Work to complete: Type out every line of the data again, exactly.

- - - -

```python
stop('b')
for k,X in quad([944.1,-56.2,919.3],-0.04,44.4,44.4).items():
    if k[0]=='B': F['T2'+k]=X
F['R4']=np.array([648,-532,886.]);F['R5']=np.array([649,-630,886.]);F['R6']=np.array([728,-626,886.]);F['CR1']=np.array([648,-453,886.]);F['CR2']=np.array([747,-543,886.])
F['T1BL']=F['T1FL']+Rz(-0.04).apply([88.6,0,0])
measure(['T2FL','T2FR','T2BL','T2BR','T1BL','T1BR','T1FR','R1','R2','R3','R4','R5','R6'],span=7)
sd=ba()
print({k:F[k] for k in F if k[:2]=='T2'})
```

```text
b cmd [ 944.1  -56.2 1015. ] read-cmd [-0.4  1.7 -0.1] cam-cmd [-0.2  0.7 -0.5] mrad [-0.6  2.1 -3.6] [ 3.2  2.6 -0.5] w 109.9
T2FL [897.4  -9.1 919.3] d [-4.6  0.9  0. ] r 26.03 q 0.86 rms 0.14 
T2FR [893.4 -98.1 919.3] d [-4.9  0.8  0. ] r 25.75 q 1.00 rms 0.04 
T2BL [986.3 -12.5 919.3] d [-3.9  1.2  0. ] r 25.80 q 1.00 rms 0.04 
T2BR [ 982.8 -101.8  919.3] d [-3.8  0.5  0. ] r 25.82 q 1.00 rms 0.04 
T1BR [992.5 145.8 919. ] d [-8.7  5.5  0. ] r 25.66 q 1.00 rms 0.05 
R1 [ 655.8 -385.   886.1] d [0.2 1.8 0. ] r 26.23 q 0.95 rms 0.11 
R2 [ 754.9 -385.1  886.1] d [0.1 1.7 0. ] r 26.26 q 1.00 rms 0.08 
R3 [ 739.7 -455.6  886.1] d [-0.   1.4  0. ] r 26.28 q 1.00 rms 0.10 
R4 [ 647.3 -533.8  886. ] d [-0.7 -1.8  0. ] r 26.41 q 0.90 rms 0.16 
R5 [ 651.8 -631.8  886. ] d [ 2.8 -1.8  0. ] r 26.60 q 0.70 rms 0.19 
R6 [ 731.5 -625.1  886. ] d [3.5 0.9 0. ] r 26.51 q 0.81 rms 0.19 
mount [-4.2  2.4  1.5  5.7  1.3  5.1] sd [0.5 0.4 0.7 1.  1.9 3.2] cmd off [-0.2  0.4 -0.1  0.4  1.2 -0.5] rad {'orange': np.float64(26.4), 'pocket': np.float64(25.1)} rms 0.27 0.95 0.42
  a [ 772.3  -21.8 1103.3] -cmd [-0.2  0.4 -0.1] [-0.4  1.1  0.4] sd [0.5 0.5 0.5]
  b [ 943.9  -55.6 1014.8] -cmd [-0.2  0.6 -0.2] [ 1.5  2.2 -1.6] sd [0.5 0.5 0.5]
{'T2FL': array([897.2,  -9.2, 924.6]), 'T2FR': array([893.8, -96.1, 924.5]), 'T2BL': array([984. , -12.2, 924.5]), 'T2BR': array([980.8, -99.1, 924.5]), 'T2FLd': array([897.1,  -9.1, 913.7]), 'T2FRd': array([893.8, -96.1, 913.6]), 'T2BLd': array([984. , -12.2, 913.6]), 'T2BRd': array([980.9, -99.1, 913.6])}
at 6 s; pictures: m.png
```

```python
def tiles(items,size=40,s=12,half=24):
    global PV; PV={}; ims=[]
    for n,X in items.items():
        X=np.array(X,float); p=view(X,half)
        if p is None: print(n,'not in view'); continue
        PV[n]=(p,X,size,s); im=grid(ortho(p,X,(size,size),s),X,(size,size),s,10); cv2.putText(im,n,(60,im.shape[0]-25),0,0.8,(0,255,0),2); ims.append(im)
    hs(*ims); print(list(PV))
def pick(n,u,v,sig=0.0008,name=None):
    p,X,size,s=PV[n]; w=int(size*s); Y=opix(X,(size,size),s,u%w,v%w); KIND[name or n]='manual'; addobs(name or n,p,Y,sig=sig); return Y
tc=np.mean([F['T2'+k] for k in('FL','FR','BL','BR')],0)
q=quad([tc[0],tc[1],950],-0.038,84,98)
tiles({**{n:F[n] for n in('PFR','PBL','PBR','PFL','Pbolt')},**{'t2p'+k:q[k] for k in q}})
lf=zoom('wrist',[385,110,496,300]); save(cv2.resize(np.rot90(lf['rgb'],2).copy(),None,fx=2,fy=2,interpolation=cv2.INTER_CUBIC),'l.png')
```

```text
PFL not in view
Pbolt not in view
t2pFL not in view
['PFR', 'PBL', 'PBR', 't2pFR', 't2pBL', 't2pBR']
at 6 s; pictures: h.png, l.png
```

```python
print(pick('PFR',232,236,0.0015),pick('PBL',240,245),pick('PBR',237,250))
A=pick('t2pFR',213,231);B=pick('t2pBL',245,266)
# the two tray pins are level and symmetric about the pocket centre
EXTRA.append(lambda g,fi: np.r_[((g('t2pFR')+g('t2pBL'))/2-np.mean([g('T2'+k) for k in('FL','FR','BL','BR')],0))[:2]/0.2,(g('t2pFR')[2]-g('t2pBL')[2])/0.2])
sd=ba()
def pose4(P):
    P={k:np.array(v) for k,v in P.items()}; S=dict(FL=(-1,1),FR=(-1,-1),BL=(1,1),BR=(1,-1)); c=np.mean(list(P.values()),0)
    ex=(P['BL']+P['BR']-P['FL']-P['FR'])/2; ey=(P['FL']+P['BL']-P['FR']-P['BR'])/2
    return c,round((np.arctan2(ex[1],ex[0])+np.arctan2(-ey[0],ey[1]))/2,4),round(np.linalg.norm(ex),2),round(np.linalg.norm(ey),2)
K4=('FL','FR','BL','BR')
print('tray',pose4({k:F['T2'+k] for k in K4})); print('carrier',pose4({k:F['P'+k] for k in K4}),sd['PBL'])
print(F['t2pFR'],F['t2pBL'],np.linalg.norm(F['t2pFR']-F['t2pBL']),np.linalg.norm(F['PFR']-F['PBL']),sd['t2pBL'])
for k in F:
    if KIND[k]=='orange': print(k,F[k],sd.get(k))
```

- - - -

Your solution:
```python
stop('b')
for k,X in quad([944.1,-56.2,919.3],-0.04,44.4,44.4).items():
    if k[0]=='B': F['T2'+k]=X
F['R4']=np.array([648,-532,886.]);F['R5']=np.array([649,-630,886.]);F['R6']=np.array([728,-626,886.]);F['CR1']=np.array([648,-453,886.]);F['CR2']=np.array([747,-543,886.])
F['T1BL']=F['T1FL']+Rz(-0.04).apply([88.6,0,0])
measure(['T2FL','T2FR','T2BL','T2BR','T1BL','T1BR','T1FR','R1','R2','R3','R4','R5','R6'],span=7)
sd=ba()
print({k:F[k] for k in F if k[:2]=='T2'})
```

```text
b cmd [ 944.1  -56.2 1015. ] read-cmd [-0.4  1.7 -0.1] cam-cmd [-0.2  0.7 -0.5] mrad [-0.6  2.1 -3.6] [ 3.2  2.6 -0.5] w 109.9
T2FL [897.4  -9.1 919.3] d [-4.6  0.9  0. ] r 26.03 q 0.86 rms 0.14 
T2FR [893.4 -98.1 919.3] d [-4.9  0.8  0. ] r 25.75 q 1.00 rms 0.04 
T2BL [986.3 -12.5 919.3] d [-3.9  1.2  0. ] r 25.80 q 1.00 rms 0.04 
T2BR [ 982.8 -101.8  919.3] d [-3.8  0.5  0. ] r 25.82 q 1.00 rms 0.04 
T1BR [992.5 145.8 919. ] d [-8.7  5.5  0. ] r 25.66 q 1.00 rms 0.05 
R1 [ 655.8 -385.   886.1] d [0.2 1.8 0. ] r 26.23 q 0.95 rms 0.11 
R2 [ 754.9 -385.1  886.1] d [0.1 1.7 0. ] r 26.26 q 1.00 rms 0.08 
R3 [ 739.7 -455.6  886.1] d [-0.   1.4  0. ] r 26.28 q 1.00 rms 0.10 
R4 [ 647.3 -533.8  886. ] d [-0.7 -1.8  0. ] r 26.41 q 0.90 rms 0.16 
R5 [ 651.8 -631.8  886. ] d [ 2.8 -1.8  0. ] r 26.60 q 0.70 rms 0.19 
R6 [ 731.5 -625.1  886. ] d [3.5 0.9 0. ] r 26.51 q 0.81 rms 0.19 
mount [-4.2  2.4  1.5  5.7  1.3  5.1] sd [0.5 0.4 0.7 1.  1.9 3.2] cmd off [-0.2  0.4 -0.1  0.4  1.2 -0.5] rad {'orange': np.float64(26.4), 'pocket': np.float64(25.1)} rms 0.27 0.95 0.42
  a [ 772.3  -21.8 1103.3] -cmd [-0.2  0.4 -0.1] [-0.4  1.1  0.4] sd [0.5 0.5 0.5]
  b [ 943.9  -55.6 1014.8] -cmd [-0.2  0.6 -0.2] [ 1.5  2.2 -1.6] sd [0.5 0.5 0.5]
{'T2FL': array([897.2,  -9.2, 924.6]), 'T2FR': array([893.8, -96.1, 924.5]), 'T2BL': array([984. , -12.2, 924.5]), 'T2BR': array([980.8, -99.1, 924.5]), 'T2FLd': array([897.1,  -9.1, 913.7]), 'T2FRd': array([893.8, -96.1, 913.6]), 'T2BLd': array([984. , -12.2, 913.6]), 'T2BRd': array([980.9, -99.1, 913.6])}
at 6 s; pictures: m.png
```

```python
def tiles(items,size=40,s=12,half=24):
    global PV; PV={}; ims=[]
    for n,X in items.items():
        X=np.array(X,float); p=view(X,half)
        if p is None: print(n,'not in view'); continue
        PV[n]=(p,X,size,s); im=grid(ortho(p,X,(size,size),s),X,(size,size),s,10); cv2.putText(im,n,(60,im.shape[0]-25),0,0.8,(0,255,0),2); ims.append(im)
    hs(*ims); print(list(PV))
def pick(n,u,v,sig=0.0008,name=None):
    p,X,size,s=PV[n]; w=int(size*s); Y=opix(X,(size,size),s,u%w,v%w); KIND[name or n]='manual'; addobs(name or n,p,Y,sig=sig); return Y
tc=np.mean([F['T2'+k] for k in('FL','FR','BL','BR')],0)
q=quad([tc[0],tc[1],950],-0.038,84,98)
tiles({**{n:F[n] for n in('PFR','PBL','PBR','PFL','Pbolt')},**{'t2p'+k:q[k] for k in q}})
lf=zoom('wrist',[385,110,496,300]); save(cv2.resize(np.rot90(lf['rgb'],2).copy(),None,fx=2,fy=2,interpolation=cv2.INTER_CUBIC),'l.png')
```

```text
PFL not in view
Pbolt not in view
t2pFL not in view
['PFR', 'PBL', 'PBR', 't2pFR', 't2pBL', 't2pBR']
at 6 s; pictures: h.png, l.png
```

```python
print(pick('PFR',232,236,0.0015),pick('PBL',240,245),pick('PBR',237,250))
A=pick('t2pFR',213,231);B=pick('t2pBL',245,266)
# the two tray pins are level and symmetric about the pocket centre
EXTRA.append(lambda g,fi: np.r_[((g('t2pFR')+g('t2pBL'))/2-np.mean([g('T2'+k) for k in('FL','FR','BL','BR')],0))[:2]/0.2,(g('t2pFR')[2]-g('t2pBL')[2])/0.2])
sd=ba()
def pose4(P):
    P={k:np.array(v) for k,v in P.items()}; S=dict(FL=(-1,1),FR=(-1,-1),BL=(1,1),BR=(1,-1)); c=np.mean(list(P.values()),0)
    ex=(P['BL']+P['BR']-P['FL']-P['FR'])/2; ey=(P['FL']+P['BL']-P['FR']-P['BR'])/2
    return c,round((np.arctan2(ex[1],ex[0])+np.arctan2(-ey[0],ey[1]))/2,4),round(np.linalg.norm(ex),2),round(np.linalg.norm(ey),2)
K4=('FL','FR','BL','BR')
print('tray',pose4({k:F['T2'+k] for k in K4})); print('carrier',pose4({k:F['P'+k] for k in K4}),sd['PBL'])
print(F['t2pFR'],F['t2pBL'],np.linalg.norm(F['t2pFR']-F['t2pBL']),np.linalg.norm(F['PFR']-F['PBL']),sd['t2pBL'])
for k in F:
    if KIND[k]=='orange': print(k,F[k],sd.get(k))
```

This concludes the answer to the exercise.